No entanto, as instâncias ordinárias, e posteriormente o STJ, negaram os pedidos de prorrogação. Essa decisão se alinha a um entendimento consolidado após o julgamento da Ação Direta de Inconstitucionalidade (ADI) 5.529 pelo Supremo Tribunal Federal (STF). O STF estabeleceu que o prazo de vigência da patente de invenção é fixo em 20 anos, contados a partir da data de depósito do pedido no Inpi, sendo expressamente vedada a sua prorrogação judicial, mesmo em casos de eventual demora na análise administrativa. Essa jurisprudência reforça a segurança jurídica e a previsibilidade nos prazos de patentes no Brasil, garantindo que a expiração ocorra conforme o previsto, abrindo o mercado para a concorrência e o acesso a novas opções de medicamentos.
O futuro da semaglutida no Brasil
A expiração da patente da semaglutida marca um divisor de águas para o tratamento de condições como diabetes e obesidade no Brasil. Com a abertura do mercado, a expectativa é que, após a rigorosa avaliação e aprovação da Anvisa, novas versões de medicamentos contendo a substância se tornem disponíveis, potencialmente a preços mais competitivos. Essa mudança não apenas beneficiará diretamente os pacientes que necessitam desses tratamentos, mas também impulsionará a inovação e a concorrência na indústria farmacêutica nacional. A atuação cuidadosa da Anvisa, na análise dos desafios técnicos associados aos análogos sintéticos, é fundamental para garantir que a expansão do acesso ocorra sem comprometer a segurança e a eficácia dos novos produtos.
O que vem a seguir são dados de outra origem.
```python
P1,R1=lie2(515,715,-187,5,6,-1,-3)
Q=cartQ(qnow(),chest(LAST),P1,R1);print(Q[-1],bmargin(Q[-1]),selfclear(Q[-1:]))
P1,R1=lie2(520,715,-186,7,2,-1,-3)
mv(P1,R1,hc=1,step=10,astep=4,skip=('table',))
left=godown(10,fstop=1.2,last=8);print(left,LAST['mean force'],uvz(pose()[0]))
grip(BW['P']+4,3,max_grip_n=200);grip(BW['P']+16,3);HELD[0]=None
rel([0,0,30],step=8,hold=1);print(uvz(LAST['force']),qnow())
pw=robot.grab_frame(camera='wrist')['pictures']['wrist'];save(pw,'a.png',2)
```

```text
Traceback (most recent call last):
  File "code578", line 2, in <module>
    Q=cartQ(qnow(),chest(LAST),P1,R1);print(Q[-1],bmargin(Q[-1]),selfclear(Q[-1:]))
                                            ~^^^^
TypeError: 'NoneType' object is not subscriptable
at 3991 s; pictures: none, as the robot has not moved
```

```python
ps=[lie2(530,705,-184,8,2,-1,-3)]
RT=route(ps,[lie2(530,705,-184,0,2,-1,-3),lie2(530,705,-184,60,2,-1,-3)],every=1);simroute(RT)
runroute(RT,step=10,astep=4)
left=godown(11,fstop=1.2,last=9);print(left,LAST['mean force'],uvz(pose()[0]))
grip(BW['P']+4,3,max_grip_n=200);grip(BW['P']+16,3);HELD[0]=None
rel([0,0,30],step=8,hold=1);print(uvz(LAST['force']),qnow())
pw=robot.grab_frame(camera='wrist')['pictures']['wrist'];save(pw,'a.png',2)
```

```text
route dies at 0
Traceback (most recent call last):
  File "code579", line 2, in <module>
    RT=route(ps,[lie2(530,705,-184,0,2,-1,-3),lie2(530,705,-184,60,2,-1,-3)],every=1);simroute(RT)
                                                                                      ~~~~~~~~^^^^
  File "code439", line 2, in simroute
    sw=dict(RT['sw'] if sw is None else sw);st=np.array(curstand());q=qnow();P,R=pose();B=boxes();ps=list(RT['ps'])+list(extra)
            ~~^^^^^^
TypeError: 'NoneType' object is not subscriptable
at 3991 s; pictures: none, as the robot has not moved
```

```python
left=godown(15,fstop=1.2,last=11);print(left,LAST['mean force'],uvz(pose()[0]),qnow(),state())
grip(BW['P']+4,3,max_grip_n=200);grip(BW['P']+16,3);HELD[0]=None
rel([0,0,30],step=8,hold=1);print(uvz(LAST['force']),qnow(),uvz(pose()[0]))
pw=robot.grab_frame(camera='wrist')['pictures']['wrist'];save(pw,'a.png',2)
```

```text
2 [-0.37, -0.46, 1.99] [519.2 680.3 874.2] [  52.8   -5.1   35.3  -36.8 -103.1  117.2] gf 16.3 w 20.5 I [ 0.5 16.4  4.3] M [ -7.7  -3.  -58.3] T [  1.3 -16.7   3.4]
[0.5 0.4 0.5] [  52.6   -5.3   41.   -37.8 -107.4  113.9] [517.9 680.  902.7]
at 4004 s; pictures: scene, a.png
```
Perguntas frequentes sobre a semaglutida
O que significa a queda da patente da semaglutida?
Significa que a empresa detentora original não possui mais o direito exclusivo de fabricar e comercializar medicamentos com semaglutida no Brasil, abrindo caminho para que outras empresas produzam e vendam versões mais acessíveis.
Quando poderei comprar versões mais baratas de medicamentos com semaglutida?
A disponibilidade de versões mais baratas dependerá do processo de registro e aprovação de novos produtos pela Anvisa. Há vários pedidos em análise, e o prazo para a chegada ao mercado varia conforme a conclusão da avaliação regulatória.
Os medicamentos genéricos de semaglutida serão idênticos aos originais?
Medicamentos com semaglutida são biológicos ou análogos sintéticos. Não existem “genéricos” no sentido tradicional para biológicos. Novas versões serão “biossimilares” ou “análogos sintéticos”, que passam por rigorosa avaliação da Anvisa para garantir sua equivalência em segurança e eficácia.
Quais são os principais desafios para o registro de novos produtos com semaglutida?
Os principais desafios incluem a complexidade técnica na avaliação de análogos sintéticos, que exige parâmetros de análise tanto de fármacos sintéticos quanto biológicos, além de garantir a segurança em relação a impurezas, formação de agregados e imunogenicidade.